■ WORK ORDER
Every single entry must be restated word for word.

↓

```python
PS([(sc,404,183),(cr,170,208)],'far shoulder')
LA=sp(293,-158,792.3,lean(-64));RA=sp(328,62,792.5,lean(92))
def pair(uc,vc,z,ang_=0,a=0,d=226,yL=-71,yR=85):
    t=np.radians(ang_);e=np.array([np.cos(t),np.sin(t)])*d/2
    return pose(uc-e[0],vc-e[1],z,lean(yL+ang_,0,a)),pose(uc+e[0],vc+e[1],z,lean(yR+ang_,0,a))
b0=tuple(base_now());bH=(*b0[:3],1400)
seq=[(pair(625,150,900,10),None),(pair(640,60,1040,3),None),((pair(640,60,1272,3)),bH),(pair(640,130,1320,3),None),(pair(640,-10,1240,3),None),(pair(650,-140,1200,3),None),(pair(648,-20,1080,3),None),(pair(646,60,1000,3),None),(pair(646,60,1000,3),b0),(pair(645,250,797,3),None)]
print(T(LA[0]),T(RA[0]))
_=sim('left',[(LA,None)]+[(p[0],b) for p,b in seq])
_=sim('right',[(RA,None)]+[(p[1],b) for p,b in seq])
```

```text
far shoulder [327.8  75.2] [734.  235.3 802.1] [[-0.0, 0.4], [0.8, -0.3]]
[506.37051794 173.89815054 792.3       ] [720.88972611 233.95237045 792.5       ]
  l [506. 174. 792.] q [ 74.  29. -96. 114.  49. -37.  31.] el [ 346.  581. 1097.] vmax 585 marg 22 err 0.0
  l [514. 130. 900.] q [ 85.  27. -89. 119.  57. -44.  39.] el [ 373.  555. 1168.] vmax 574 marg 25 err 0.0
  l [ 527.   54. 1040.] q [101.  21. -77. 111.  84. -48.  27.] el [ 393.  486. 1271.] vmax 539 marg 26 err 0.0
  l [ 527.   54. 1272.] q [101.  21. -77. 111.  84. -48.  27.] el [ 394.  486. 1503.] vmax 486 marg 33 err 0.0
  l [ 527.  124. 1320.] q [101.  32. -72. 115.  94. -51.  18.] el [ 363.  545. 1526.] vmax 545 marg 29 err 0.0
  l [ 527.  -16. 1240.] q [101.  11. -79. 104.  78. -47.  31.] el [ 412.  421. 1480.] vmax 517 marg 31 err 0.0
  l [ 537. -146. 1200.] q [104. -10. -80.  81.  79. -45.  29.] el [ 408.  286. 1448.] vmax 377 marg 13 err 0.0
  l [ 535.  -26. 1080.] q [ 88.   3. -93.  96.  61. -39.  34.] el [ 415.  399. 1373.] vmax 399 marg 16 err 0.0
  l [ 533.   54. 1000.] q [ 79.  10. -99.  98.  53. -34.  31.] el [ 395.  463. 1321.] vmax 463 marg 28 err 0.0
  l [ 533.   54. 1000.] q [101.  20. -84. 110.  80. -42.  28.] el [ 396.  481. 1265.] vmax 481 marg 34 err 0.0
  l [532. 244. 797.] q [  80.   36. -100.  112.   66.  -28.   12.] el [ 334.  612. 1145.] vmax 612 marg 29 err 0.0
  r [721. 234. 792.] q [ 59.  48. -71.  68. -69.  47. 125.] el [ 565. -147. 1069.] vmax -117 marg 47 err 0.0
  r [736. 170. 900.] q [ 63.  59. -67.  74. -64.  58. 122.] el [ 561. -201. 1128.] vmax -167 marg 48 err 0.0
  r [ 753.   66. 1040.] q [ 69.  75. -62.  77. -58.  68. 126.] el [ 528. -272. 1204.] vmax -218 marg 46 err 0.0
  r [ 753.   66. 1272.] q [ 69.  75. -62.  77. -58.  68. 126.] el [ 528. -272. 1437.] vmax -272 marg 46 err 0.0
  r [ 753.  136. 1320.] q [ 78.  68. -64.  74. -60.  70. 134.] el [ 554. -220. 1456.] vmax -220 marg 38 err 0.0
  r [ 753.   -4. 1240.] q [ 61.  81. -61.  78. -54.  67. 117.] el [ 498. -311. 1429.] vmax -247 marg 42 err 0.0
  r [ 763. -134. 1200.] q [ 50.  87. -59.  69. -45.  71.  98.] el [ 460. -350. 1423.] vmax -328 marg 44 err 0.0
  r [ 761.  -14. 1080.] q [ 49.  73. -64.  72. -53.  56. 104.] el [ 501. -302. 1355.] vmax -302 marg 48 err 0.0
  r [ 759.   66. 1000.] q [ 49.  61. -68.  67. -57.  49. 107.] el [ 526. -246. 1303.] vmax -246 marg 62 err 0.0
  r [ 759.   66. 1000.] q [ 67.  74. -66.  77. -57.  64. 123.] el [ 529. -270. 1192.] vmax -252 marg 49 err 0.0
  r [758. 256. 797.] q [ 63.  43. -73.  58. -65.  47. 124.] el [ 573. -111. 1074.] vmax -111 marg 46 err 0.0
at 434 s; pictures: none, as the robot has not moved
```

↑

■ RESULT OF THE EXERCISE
```python
PS([(sc,404,183),(cr,170,208)],'far shoulder')
LA=sp(293,-158,792.3,lean(-64));RA=sp(328,62,792.5,lean(92))
def pair(uc,vc,z,ang_=0,a=0,d=226,yL=-71,yR=85):
    t=np.radians(ang_);e=np.array([np.cos(t),np.sin(t)])*d/2
    return pose(uc-e[0],vc-e[1],z,lean(yL+ang_,0,a)),pose(uc+e[0],vc+e[1],z,lean(yR+ang_,0,a))
b0=tuple(base_now());bH=(*b0[:3],1400)
seq=[(pair(625,150,900,10),None),(pair(640,60,1040,3),None),((pair(640,60,1272,3)),bH),(pair(640,130,1320,3),None),(pair(640,-10,1240,3),None),(pair(650,-140,1200,3),None),(pair(648,-20,1080,3),None),(pair(646,60,1000,3),None),(pair(646,60,1000,3),b0),(pair(645,250,797,3),None)]
print(T(LA[0]),T(RA[0]))
_=sim('left',[(LA,None)]+[(p[0],b) for p,b in seq])
_=sim('right',[(RA,None)]+[(p[1],b) for p,b in seq])
```

```text
far shoulder [327.8  75.2] [734.  235.3 802.1] [[-0.0, 0.4], [0.8, -0.3]]
[506.37051794 173.89815054 792.3       ] [720.88972611 233.95237045 792.5       ]
  l [506. 174. 792.] q [ 74.  29. -96. 114.  49. -37.  31.] el [ 346.  581. 1097.] vmax 585 marg 22 err 0.0
  l [514. 130. 900.] q [ 85.  27. -89. 119.  57. -44.  39.] el [ 373.  555. 1168.] vmax 574 marg 25 err 0.0
  l [ 527.   54. 1040.] q [101.  21. -77. 111.  84. -48.  27.] el [ 393.  486. 1271.] vmax 539 marg 26 err 0.0
  l [ 527.   54. 1272.] q [101.  21. -77. 111.  84. -48.  27.] el [ 394.  486. 1503.] vmax 486 marg 33 err 0.0
  l [ 527.  124. 1320.] q [101.  32. -72. 115.  94. -51.  18.] el [ 363.  545. 1526.] vmax 545 marg 29 err 0.0
  l [ 527.  -16. 1240.] q [101.  11. -79. 104.  78. -47.  31.] el [ 412.  421. 1480.] vmax 517 marg 31 err 0.0
  l [ 537. -146. 1200.] q [104. -10. -80.  81.  79. -45.  29.] el [ 408.  286. 1448.] vmax 377 marg 13 err 0.0
  l [ 535.  -26. 1080.] q [ 88.   3. -93.  96.  61. -39.  34.] el [ 415.  399. 1373.] vmax 399 marg 16 err 0.0
  l [ 533.   54. 1000.] q [ 79.  10. -99.  98.  53. -34.  31.] el [ 395.  463. 1321.] vmax 463 marg 28 err 0.0
  l [ 533.   54. 1000.] q [101.  20. -84. 110.  80. -42.  28.] el [ 396.  481. 1265.] vmax 481 marg 34 err 0.0
  l [532. 244. 797.] q [  80.   36. -100.  112.   66.  -28.   12.] el [ 334.  612. 1145.] vmax 612 marg 29 err 0.0
  r [721. 234. 792.] q [ 59.  48. -71.  68. -69.  47. 125.] el [ 565. -147. 1069.] vmax -117 marg 47 err 0.0
  r [736. 170. 900.] q [ 63.  59. -67.  74. -64.  58. 122.] el [ 561. -201. 1128.] vmax -167 marg 48 err 0.0
  r [ 753.   66. 1040.] q [ 69.  75. -62.  77. -58.  68. 126.] el [ 528. -272. 1204.] vmax -218 marg 46 err 0.0
  r [ 753.   66. 1272.] q [ 69.  75. -62.  77. -58.  68. 126.] el [ 528. -272. 1437.] vmax -272 marg 46 err 0.0
  r [ 753.  136. 1320.] q [ 78.  68. -64.  74. -60.  70. 134.] el [ 554. -220. 1456.] vmax -220 marg 38 err 0.0
  r [ 753.   -4. 1240.] q [ 61.  81. -61.  78. -54.  67. 117.] el [ 498. -311. 1429.] vmax -247 marg 42 err 0.0
  r [ 763. -134. 1200.] q [ 50.  87. -59.  69. -45.  71.  98.] el [ 460. -350. 1423.] vmax -328 marg 44 err 0.0
  r [ 761.  -14. 1080.] q [ 49.  73. -64.  72. -53.  56. 104.] el [ 501. -302. 1355.] vmax -302 marg 48 err 0.0
  r [ 759.   66. 1000.] q [ 49.  61. -68.  67. -57.  49. 107.] el [ 526. -246. 1303.] vmax -246 marg 62 err 0.0
  r [ 759.   66. 1000.] q [ 67.  74. -66.  77. -57.  64. 123.] el [ 529. -270. 1192.] vmax -252 marg 49 err 0.0
  r [758. 256. 797.] q [ 63.  43. -73.  58. -65.  47. 124.] el [ 573. -111. 1074.] vmax -111 marg 46 err 0.0
at 434 s; pictures: none, as the robot has not moved
```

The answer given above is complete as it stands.